Y la expresión estupefacta de ella le hizo comprender que sí, que lo había reconocido, y que aquella imagen tenía para ella un valor extraordinario.
Las dos mujeres siguieron hablando en su misteriosa lengua; luego la amazona estrechó las manos de Leptina, miró a los ojos al joven soberano extranjero y volvió hacia su tienda.
—¿Qué te ha dicho? —preguntó Alejandro tan pronto como se hubo alejado—. Eres una de ellas, ¿no es así?
—Sí —repuso Leptina—, soy una de ellas. Fui raptada cuando tenía nueve años por una banda de guerreros cimerios que debieron de venderme a algún mercader de esclavos en cualquier emporio del Ponto. Mi madre era la reina de una tribu de estas mujeres guerreras y mi padre era un noble entre los escitas que viven a lo largo del Tanais.
—Una princesa —murmuró Alejandro estrechándole las manos entre las suyas—. Eso es lo que eres.
—Que era —le corrigió Leptina—. Pero ahora esos tiempos han pasado para siempre.

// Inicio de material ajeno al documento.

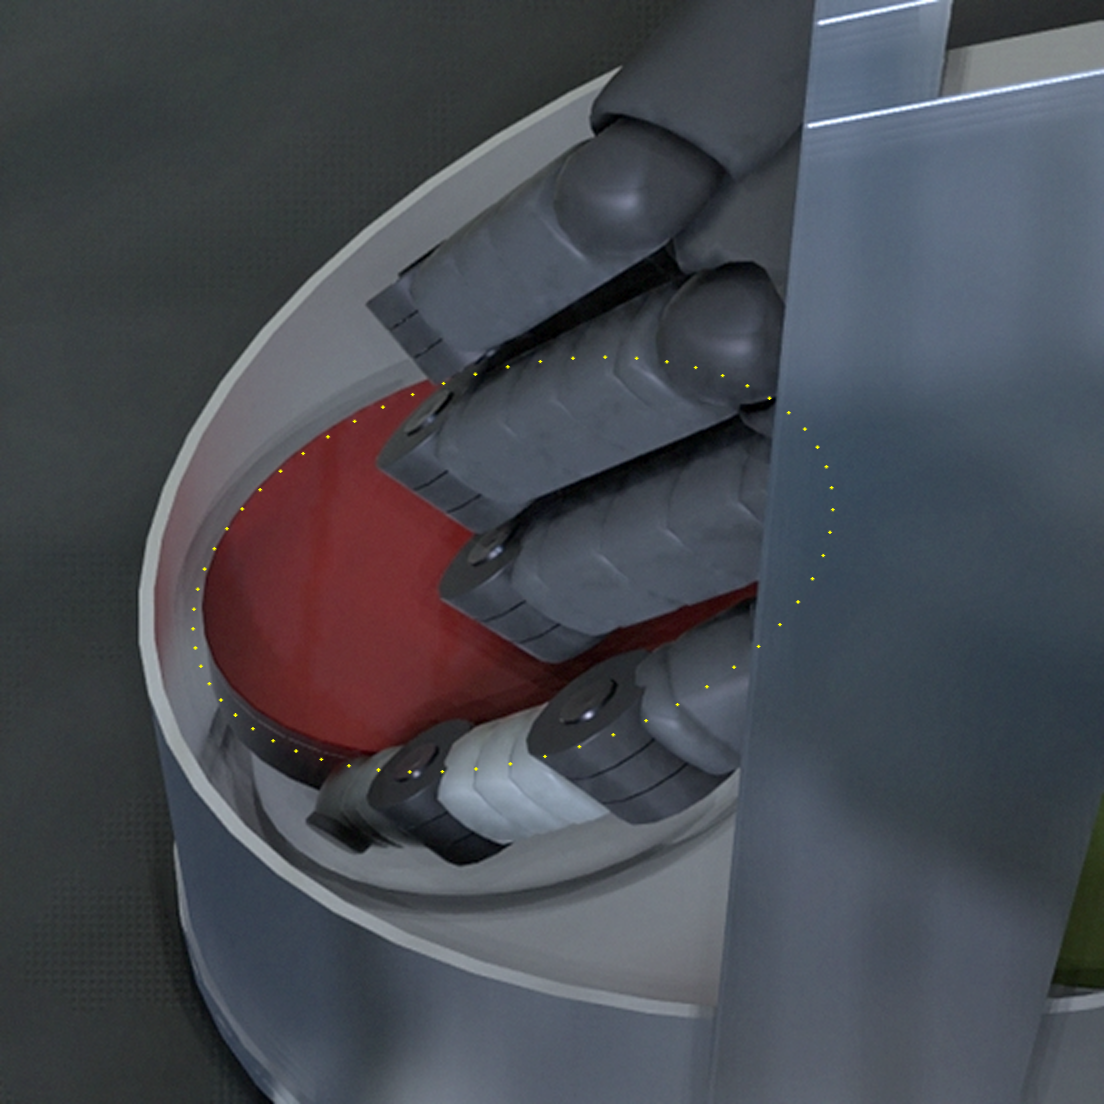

—No es cierto. Ahora puedes volver entre tu gente, retomar el puesto que te corresponde. Eres libre, y yo te daré una rica dote: oro, ganado, caballos.
—El puesto que me corresponde está al lado del rey, mi señor. No tengo a nadie más en el mundo y esas mujeres no son para mí más que unas extranjeras. Iría con ellas sólo si tú me rechazaras, sólo si me obligaras a ir.
—No te obligaré a hacer nada que no quieras, y te tendré conmigo mientras viva si esto es lo que deseas. Pero dime una cosa. ¿Por qué esa joven ha venido hasta aquí? ¿Por qué ha plantado allí arriba su tienda?
Leptina bajó los ojos como si sintiera vergüenza o pudor de responder a aquellas preguntas, y finalmente dijo:
—Ha dicho que es la reina de las mujeres guerreras que viven entre el Oxo y las riberas del mar Caspio. Ha oído decir que eres el hombre más fuerte y poderoso del mundo y cree que sólo tú eres digno de ella. Te espera en esa tienda y te invita a pasar la noche con ella. Espera... que vayas y que conciba de ti un hijo o una hija que un día reciba de sus manos el cetro.
Se tapó el rostro con las manos y se fue corriendo entre sollozos.